The War of Spanish Succession

Correct answer:

The Hundred Years' War

Explanation:

Joan of Arc was born a peasant in France during Hundred Years' War. As a teenager, she claimed to have received visions of angels and saints, who told her to support the deposed French king Charles VII. Charles sent her to help relieve the Siege of Orleans in 1429, and, when the siege ended less than two weeks later, Joan became a hero. She would play a role in the conflict until her capture in subsequent execution in 1431. 

Example Question #6 : Europe In The Middle Ages

Historians generally agree that the Middle Ages started in Europe when __________.

Possible Answers:

the Renaissance began

the Black Death subsided

the feudalist system began to decline

the Crusades began

the Western Roman Empire fell

Correct answer:

the Western Roman Empire fell

Explanation:

While all of the answers are points in the European Middle Ages, the general period began when the Western Roman Empire finally declined. This made way for many new peoples to migrate into the empire's former territory, and for new ways of life to develop. 

Example Question #85 : World History

The Franks managed to secure the large (yet short lived) __________ Empire across much of Europe from the late 8th to early 9th centuries.

Possible Answers:

Carolingian

Ottoman

Byzantine

Tudor

Merovingian

Correct answer:

Carolingian

Explanation:

The Frankish Carolingian Dynasty established its empire across much of Europe, but its reign did not last long. Internal conflicts, as well as external threats, caused the empire to decline rapidly. The other answers are incorrect because they either refer to famous names/dynasties from the Middle Ages (Tudor, Merovingian) or to other greater empires from the period (Byzantine, Ottoman)

Example Question #86 : World History

From 1309 to 1377, seven popes resided not in the Vatican in Rome but in what other European City?

Possible Answers:

Milan

Paris

Avignon 

Amsterdam

Bordeaux

Correct answer:

Avignon 

Explanation:

Up to the 1300s there was a power struggle between the papacy and other rulers of Europe, especially with King Philip IV of France. Due to the success of previous crusades, the Pope emerged as not just a religious but also a political leader in Europe which angered other kings. When Clement V, a frenchman, was elected Pope in 1305, he refused to move to Rome and instead set up the papacy in Avignon, France. During the schism, all seven of the elected popes were French. The schism finally ended when Pope Gregory XI returned to Rome in 1377. 

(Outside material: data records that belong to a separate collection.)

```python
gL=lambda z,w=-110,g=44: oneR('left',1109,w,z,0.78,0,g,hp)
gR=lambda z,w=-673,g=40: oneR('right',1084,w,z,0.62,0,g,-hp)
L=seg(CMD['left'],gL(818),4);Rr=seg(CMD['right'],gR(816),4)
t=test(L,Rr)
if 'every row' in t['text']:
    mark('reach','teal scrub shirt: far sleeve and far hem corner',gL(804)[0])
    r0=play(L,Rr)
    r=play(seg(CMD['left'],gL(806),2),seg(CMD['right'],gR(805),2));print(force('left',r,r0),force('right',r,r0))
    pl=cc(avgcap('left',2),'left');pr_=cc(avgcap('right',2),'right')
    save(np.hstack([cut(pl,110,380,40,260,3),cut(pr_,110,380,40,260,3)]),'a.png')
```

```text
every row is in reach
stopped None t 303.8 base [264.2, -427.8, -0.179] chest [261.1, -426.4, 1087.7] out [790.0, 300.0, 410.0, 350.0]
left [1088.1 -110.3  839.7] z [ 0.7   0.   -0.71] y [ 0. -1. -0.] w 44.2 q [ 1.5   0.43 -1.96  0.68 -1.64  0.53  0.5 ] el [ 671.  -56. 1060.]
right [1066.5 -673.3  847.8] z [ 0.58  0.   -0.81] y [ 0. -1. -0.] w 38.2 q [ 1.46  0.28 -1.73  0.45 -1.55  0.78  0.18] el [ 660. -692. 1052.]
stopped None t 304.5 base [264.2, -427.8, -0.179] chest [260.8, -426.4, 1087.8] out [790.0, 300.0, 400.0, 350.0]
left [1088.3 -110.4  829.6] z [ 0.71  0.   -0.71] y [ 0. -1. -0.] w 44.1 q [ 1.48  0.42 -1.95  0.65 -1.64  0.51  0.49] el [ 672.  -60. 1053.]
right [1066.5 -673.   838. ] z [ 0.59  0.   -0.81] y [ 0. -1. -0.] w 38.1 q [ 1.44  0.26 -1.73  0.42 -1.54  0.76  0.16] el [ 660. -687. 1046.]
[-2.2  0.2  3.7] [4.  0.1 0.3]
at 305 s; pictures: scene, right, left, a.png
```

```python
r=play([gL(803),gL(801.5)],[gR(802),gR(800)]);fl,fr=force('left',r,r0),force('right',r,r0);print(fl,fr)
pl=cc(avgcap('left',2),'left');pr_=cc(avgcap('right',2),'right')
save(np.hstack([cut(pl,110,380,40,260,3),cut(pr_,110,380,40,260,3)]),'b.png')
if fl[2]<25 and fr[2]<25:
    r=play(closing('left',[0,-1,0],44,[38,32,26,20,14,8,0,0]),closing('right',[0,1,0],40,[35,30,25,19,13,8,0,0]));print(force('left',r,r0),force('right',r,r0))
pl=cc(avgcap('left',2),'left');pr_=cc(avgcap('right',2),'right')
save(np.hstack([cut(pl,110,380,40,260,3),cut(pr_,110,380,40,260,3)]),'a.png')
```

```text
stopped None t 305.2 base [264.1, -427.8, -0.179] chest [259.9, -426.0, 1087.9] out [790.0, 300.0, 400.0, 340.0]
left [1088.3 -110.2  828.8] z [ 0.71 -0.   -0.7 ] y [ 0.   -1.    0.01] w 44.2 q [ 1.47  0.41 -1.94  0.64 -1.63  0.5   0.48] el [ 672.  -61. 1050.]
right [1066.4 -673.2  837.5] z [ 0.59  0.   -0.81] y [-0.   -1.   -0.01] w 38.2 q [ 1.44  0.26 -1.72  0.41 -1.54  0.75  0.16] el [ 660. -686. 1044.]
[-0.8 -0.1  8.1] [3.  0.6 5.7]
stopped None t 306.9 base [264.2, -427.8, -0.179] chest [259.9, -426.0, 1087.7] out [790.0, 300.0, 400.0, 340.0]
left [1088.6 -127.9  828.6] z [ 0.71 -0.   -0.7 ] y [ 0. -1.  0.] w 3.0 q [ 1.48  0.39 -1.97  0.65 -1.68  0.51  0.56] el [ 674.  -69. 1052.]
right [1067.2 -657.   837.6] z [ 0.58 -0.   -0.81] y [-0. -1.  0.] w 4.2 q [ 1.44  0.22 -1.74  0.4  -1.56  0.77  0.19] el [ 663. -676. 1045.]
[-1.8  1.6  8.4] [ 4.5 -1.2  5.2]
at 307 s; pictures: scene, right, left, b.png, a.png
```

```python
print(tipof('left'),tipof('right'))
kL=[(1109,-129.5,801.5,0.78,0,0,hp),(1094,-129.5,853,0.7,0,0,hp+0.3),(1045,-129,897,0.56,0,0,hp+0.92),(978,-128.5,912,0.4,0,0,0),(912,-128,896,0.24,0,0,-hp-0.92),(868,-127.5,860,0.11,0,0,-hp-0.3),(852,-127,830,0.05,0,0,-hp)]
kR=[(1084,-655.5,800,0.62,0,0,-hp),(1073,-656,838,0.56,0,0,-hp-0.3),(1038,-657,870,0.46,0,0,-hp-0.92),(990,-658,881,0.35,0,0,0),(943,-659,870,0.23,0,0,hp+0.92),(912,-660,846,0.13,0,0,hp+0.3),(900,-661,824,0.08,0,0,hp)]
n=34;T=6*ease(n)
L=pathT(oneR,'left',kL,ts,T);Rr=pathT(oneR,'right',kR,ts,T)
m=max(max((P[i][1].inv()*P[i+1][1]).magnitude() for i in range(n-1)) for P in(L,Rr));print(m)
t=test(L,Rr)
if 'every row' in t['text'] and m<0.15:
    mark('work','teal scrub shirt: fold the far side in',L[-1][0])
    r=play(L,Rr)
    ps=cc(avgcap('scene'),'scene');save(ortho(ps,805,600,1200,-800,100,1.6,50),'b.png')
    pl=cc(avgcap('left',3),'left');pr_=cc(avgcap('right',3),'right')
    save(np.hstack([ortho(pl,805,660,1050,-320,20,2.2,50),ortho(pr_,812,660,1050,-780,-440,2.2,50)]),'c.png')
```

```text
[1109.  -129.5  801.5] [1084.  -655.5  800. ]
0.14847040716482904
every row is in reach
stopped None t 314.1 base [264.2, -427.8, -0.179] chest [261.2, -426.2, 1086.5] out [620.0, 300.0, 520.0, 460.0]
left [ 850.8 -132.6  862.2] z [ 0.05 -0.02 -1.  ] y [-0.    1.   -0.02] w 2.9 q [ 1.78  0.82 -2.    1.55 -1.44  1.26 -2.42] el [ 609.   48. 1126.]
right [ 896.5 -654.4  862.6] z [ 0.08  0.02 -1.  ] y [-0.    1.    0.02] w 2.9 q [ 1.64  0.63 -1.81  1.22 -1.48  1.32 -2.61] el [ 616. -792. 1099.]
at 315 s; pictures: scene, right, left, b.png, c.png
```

Example Question #87 : World History

The Black Death is estimated to have killed between what percent of the total European population?

Possible Answers:

25%-55%

10%-40%

50%-80%

65%-95%

30%-60%

Correct answer:

30%-60%

Explanation:

The Black Death peaked in Europe between 1346-1353 but had lasting effects on European society for centuries thereafter. It killed between an estimated 75-200 million people, at least 1/3 of the entire European population at the time. The plague is believed to have originated from Central Asia and carried to Europe through rats on trade ships to the east. It led to extreme social and political upheaval throughout all of Europe as well as renewed religious piety and persecutions.